While part of that growth could be attributed to a ramp-up of life sciences spending during the COVID-19 pandemic, it has clearly shown some stickiness as the revenues are still much higher than where they were at the start of 2020. Leaner operations led to a more efficient business.
Veralto
After Danaher spun off its industrial and dental tool business, it continued its evolution even further by spinning off its water quality business as Veralto (VLTO). I won’t spend all that much time discussing the merits of Veralto in this article, but for investors in Danaher, it is one more piece of evidence signifying that their commitment to proactive reinvention remains.
I believe that investors can feel confident that should life sciences slow and their confidence wane, management would quickly identify a new industry to attack and then quickly dominate.
Few companies can pivot so swiftly as Danaher; in my view, that is their biggest strength.
Can the growth story continue?
While Danaher has had an impressive run, one must wonder, how long can this story continue to play out? After such a long history of major deal, after major deal, followed by game-changing divestments, how much further can the business be optimized? And once major deals slow or come to an end, can the stock continue its run?
And it’s a good question because the business is indeed showing some signs of slowing down; long-term EPS growth estimates are down, as well as returns on invested capital. Additionally, the FTC is likely to impede future growth as potential deals face increased scrutiny and higher chances of outright opposition.

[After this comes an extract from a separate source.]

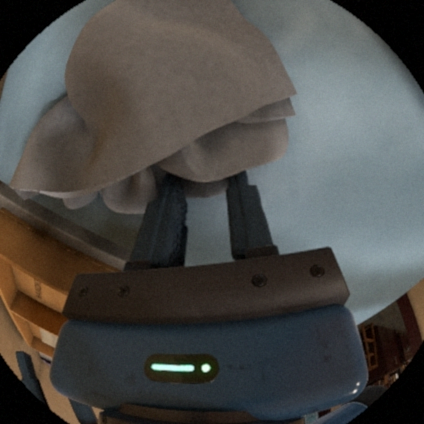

If the company loses access to the sort of transformative deals it was able to execute in the past, it loses a critical growth driver and will become increasingly reliant on organic growth to drive returns. Luckily, the life sciences space is forecasted to continue growing at a rapid clip (15.12% CAGR through 2028, according to some researchers).

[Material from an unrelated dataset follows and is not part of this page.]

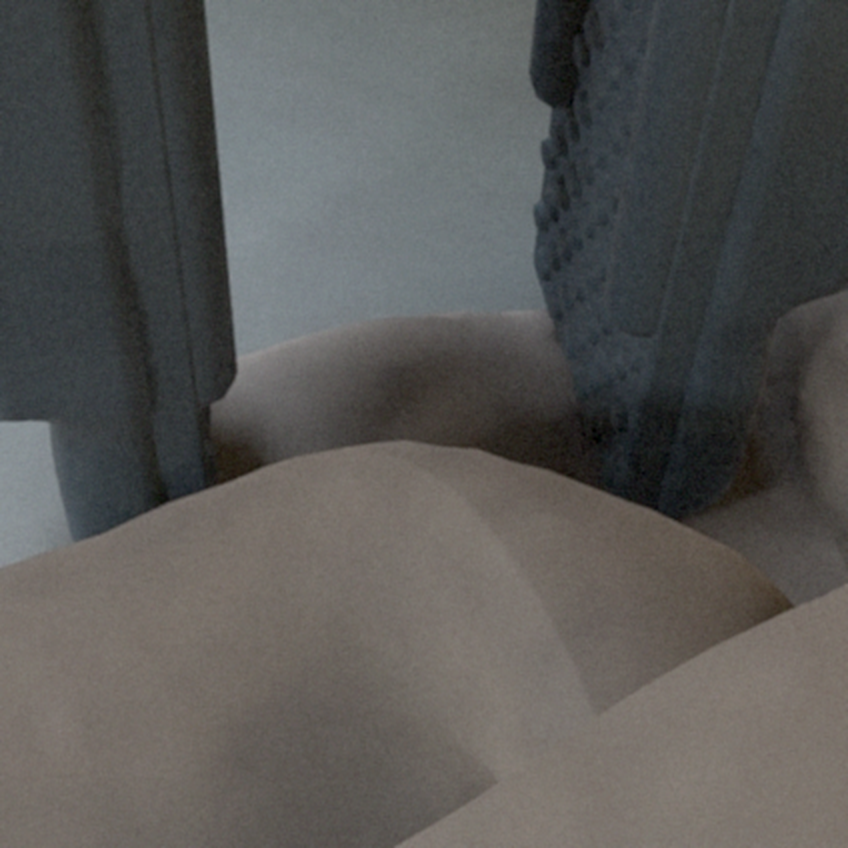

A rising tide tends to lift all boats.
So, for now, the company still seems like it can truck along, but investors would be wise to monitor the pace of transactions going forward.
Valuation
Looking at the valuation of Danaher against peers Thermo Fisher Scientific (TMO) and Agilent Technologies (A), we can see that Danaher trades at the highest forward earnings multiple of 27.7X, and both Thermo Fisher and Agilent trade somewhat lower, around 25x.

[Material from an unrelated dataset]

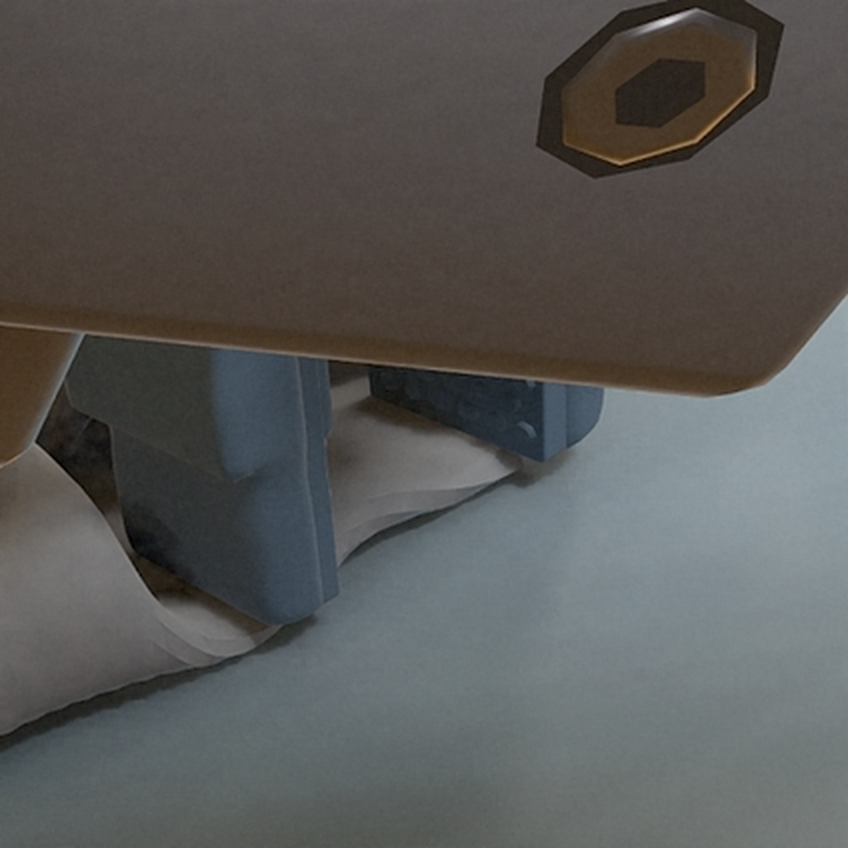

Perhaps at odds with that premium valuation, over the past 10 years, Danaher has deployed capital at lower rates of return compared to its peers. Perhaps boosting Danaher’s premium is the possibility for further transformative M&A, as they are a clear leader in that space. Ultimately, it will be subjective based on the individual investor whether they believe that a small premium is warranted; in my case, I do.
Conclusion
In conclusion, Danaher’s journey from a real estate trust to a leading force in the life sciences industry exemplifies the power of strategic transformation and continuous improvement. Its adoption of Kaizen and a focused M&A strategy has positioned it as a resilient and innovative leader capable of navigating the complexities of a rapidly evolving market. The company’s ability to continuously reinvent itself while maintaining robust financial performance is a testament to its strong management and vision.
While its future may not be as rosy as its past, its steady growth and commitment to strategic evolution make it an attractive proposition for long-term-oriented investors.
I rate Danaher a “Buy”.
Analyst’s Disclosure: I/we have no stock, option or similar derivative position in any of the companies mentioned, but may initiate a beneficial Long position through a purchase of the stock, or the purchase of call options or similar derivatives in DHR over the next 72 hours. I wrote this article myself, and it expresses my own opinions. I am not receiving compensation for it (other than from Seeking Alpha). I have no business relationship with any company whose stock is mentioned in this article.